Скорее всего, по этой же причине поведение Джона в следующие несколько недель было странным и непредсказуемым. Он наконец навестил Астрид и попробовал утешить ее в свойственной ему грубоватой манере: сказал, что ей нужно выбирать — жить дальше или умереть, — и почти заставил пойти в клуб на их выступление. Она пришла, несмотря на глубокую депрессию, которая длилась несколько месяцев, и была благодарна Джону за попытку помочь ей выстоять.
Тем временем сил моих не осталось жить под одной крышей с Мими. Напряжение между нами и ее скверный характер становились невыносимы. Я перебралась к своей тетушке Тесс, маминой сестре, которая любезно согласилась приютить меня. Когда я сказала Мими, что переезжаю, она поджала губы и демонстративно вышла из комнаты. Джон, которому я потом написала о своем решении, понял меня, хорошо зная, как тяжело мне приходилось.
Семья моей тетушки приняла меня прекрасно, но у них не было отдельной гостевой комнаты. Кроме того, до школы, где я проходила стажировку, мне приходилось добираться автобусом с тремя пересадками. Я стала искать себе собственный угол и вскоре в газете Liverpool Echo нашла объявление о сдаче комнаты в стандартном обшарпанном домишке, по доступной цене и не так далеко от колледжа и двух моих школ.
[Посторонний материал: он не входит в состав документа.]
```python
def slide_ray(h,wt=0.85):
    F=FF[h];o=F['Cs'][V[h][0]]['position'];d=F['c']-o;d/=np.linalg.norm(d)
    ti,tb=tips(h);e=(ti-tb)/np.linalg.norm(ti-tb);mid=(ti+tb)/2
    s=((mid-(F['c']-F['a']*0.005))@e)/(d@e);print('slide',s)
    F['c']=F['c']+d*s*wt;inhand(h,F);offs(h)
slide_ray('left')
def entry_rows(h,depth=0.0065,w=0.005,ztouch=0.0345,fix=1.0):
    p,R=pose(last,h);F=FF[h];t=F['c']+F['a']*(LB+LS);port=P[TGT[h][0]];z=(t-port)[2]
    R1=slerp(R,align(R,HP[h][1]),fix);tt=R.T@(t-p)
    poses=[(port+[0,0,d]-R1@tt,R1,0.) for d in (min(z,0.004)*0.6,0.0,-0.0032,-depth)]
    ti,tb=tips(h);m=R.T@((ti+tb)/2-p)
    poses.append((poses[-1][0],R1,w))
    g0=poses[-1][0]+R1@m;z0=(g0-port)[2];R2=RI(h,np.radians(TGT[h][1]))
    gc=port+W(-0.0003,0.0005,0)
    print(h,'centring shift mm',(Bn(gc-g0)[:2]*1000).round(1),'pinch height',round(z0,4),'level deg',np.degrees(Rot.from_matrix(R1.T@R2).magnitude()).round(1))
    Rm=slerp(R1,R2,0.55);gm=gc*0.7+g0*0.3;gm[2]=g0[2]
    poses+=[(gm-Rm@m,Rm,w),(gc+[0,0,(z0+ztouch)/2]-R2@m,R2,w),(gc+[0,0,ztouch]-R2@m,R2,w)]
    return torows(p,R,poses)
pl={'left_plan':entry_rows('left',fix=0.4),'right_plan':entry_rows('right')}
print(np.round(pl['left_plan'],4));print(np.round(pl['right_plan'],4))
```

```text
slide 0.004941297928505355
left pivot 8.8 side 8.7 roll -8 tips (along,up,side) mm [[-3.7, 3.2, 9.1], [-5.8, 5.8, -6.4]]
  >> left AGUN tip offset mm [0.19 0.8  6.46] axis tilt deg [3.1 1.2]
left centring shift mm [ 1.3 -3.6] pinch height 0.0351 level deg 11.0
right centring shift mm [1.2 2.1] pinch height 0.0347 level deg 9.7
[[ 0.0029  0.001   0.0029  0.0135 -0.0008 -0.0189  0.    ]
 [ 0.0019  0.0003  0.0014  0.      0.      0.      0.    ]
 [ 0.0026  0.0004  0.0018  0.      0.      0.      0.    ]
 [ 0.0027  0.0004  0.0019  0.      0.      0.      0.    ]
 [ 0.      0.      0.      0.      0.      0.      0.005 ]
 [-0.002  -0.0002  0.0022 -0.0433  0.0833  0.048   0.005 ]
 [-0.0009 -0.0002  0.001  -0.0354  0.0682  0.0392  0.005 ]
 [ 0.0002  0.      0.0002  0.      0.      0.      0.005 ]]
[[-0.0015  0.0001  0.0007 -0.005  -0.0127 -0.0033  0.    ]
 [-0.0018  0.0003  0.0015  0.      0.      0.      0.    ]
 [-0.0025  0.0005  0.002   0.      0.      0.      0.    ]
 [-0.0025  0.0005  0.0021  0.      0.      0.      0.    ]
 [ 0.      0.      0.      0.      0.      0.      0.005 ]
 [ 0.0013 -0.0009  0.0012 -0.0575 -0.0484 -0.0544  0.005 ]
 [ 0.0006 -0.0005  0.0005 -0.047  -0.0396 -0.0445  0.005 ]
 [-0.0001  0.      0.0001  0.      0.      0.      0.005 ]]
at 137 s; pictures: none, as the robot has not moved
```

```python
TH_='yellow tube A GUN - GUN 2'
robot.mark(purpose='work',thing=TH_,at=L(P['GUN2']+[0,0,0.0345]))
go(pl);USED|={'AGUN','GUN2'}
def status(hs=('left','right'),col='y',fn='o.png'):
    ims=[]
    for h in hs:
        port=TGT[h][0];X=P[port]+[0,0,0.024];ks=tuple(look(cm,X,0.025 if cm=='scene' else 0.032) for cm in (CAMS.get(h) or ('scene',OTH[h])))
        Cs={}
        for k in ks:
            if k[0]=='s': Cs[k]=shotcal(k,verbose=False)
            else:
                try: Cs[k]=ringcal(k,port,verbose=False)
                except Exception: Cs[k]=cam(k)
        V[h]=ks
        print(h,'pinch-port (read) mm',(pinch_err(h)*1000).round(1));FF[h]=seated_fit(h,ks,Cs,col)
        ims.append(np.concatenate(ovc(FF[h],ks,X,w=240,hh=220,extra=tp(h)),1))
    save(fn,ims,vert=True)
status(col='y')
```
Я уже с радостью представляла, что буду наконец — то жить отдельно и независимо от кого бы то ни было. Однако новое жилье отнюдь не походило на милый, уютный домик, о котором я мечтала: за пятьдесят шиллингов в неделю мне досталась грязная комната с маленьким электрическим обогревателем вместо отопления, одноконфорочной плитой, узенькой кроватью, древним креслом и изъеденным молью ковром. Чтобы умыться горячей водой, нужно было опустить один шиллинг в специальный счетчик в общей ванной. Принять ванну за одну монету уже не получалось: воды набиралось ровно по щиколотку. И все же это было мое собственное гнездышко, и я была полна решимости привести его в божеский вид к приезду Джона.
По соседству со мной, в комнате побольше, обитала эксцентричная пожилая женщина. Она держала нескольких кошек и вдобавок завалила свое жилище мешками с углем. Когда она открывала дверь, оттуда доносился невыносимый запах: похоже, она никогда не делала уборку, не умывалась и почти не выходила на улицу. Больше всего меня нервировало, что каждый раз, выходя, я натыкалась на нее: либо она подглядывала за мной из — за своей двери, либо маячила в коридоре. Вероятно, она просто была очень одинока, но тогда ее поведение казалось мне подозрительным.